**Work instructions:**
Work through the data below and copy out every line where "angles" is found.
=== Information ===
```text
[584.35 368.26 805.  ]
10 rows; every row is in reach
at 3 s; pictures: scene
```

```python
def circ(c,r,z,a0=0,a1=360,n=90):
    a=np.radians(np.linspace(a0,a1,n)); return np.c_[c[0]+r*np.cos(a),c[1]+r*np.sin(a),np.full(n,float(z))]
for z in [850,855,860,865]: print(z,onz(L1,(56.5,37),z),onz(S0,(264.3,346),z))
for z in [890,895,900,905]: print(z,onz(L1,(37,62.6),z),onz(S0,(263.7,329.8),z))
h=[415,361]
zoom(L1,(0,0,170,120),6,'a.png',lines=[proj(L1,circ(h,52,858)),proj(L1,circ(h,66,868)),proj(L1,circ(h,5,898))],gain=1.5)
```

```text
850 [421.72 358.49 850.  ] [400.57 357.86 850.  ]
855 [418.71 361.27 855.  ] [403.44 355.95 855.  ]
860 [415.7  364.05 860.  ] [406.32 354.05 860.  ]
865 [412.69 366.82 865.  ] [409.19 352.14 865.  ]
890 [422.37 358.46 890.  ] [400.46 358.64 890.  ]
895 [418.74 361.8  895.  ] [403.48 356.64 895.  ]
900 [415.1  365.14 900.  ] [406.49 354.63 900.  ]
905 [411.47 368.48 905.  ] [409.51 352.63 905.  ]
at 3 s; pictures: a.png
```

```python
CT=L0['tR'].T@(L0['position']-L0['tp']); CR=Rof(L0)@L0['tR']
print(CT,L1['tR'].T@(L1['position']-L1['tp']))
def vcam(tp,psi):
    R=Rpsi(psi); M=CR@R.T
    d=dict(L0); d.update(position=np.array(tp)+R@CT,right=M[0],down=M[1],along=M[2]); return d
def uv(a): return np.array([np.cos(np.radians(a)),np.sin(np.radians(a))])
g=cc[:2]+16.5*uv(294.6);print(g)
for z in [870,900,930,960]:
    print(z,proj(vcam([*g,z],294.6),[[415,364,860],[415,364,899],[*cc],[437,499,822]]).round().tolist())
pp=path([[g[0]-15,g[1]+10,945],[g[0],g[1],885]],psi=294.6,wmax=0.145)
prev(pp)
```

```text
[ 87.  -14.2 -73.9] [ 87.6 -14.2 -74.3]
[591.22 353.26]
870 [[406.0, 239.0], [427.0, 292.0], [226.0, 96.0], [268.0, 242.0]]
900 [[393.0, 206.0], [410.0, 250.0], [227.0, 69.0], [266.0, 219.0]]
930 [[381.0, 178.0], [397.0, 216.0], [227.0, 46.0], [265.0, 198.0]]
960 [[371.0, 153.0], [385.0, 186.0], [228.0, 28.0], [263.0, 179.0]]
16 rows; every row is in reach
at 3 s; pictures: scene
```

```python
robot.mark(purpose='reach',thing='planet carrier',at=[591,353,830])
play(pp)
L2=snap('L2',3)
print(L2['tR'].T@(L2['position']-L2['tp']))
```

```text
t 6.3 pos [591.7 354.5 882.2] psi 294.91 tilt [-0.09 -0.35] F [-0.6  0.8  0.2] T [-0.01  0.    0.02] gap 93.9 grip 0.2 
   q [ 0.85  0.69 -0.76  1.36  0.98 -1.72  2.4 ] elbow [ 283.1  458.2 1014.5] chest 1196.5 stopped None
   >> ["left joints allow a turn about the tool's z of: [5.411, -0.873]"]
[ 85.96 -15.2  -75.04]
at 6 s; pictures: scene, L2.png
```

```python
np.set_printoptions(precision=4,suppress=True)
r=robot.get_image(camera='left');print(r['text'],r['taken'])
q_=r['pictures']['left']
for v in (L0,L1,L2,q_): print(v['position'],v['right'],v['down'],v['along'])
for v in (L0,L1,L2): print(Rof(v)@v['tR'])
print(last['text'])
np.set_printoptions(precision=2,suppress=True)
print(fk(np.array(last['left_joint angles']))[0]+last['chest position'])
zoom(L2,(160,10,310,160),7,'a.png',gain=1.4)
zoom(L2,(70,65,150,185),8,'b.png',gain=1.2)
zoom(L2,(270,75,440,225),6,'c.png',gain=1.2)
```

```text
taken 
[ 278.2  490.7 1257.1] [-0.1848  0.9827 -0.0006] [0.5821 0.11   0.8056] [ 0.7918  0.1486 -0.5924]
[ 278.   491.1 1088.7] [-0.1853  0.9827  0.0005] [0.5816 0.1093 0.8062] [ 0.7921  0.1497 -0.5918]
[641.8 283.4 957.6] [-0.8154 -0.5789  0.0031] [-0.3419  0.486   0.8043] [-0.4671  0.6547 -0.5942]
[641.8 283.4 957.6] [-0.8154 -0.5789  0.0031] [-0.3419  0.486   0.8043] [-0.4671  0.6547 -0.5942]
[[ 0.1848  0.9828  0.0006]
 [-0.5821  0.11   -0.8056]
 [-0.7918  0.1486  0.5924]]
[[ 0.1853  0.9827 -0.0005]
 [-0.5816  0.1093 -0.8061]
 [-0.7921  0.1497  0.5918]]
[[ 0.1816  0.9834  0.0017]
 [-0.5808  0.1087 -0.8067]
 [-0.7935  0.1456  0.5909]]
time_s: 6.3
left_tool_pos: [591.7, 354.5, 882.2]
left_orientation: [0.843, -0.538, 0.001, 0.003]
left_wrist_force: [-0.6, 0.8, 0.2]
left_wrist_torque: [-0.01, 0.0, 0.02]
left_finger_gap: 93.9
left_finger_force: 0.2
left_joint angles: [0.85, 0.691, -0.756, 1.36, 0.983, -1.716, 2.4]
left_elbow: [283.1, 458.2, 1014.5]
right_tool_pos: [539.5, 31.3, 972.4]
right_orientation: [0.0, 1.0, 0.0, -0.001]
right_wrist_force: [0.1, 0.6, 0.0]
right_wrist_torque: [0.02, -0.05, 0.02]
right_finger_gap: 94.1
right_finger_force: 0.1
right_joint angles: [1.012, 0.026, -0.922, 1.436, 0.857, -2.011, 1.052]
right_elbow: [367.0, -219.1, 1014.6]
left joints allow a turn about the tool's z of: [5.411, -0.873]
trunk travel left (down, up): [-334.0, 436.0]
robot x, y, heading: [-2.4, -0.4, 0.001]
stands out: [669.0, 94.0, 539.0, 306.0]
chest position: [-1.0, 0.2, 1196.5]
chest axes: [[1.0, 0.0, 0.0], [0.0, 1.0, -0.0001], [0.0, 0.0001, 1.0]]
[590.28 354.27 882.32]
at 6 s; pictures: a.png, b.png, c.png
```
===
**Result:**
print(fk(np.array(last['left_joint angles']))[0]+last['chest position'])
left_joint angles: [0.85, 0.691, -0.756, 1.36, 0.983, -1.716, 2.4]
right_joint angles: [1.012, 0.026, -0.922, 1.436, 0.857, -2.011, 1.052]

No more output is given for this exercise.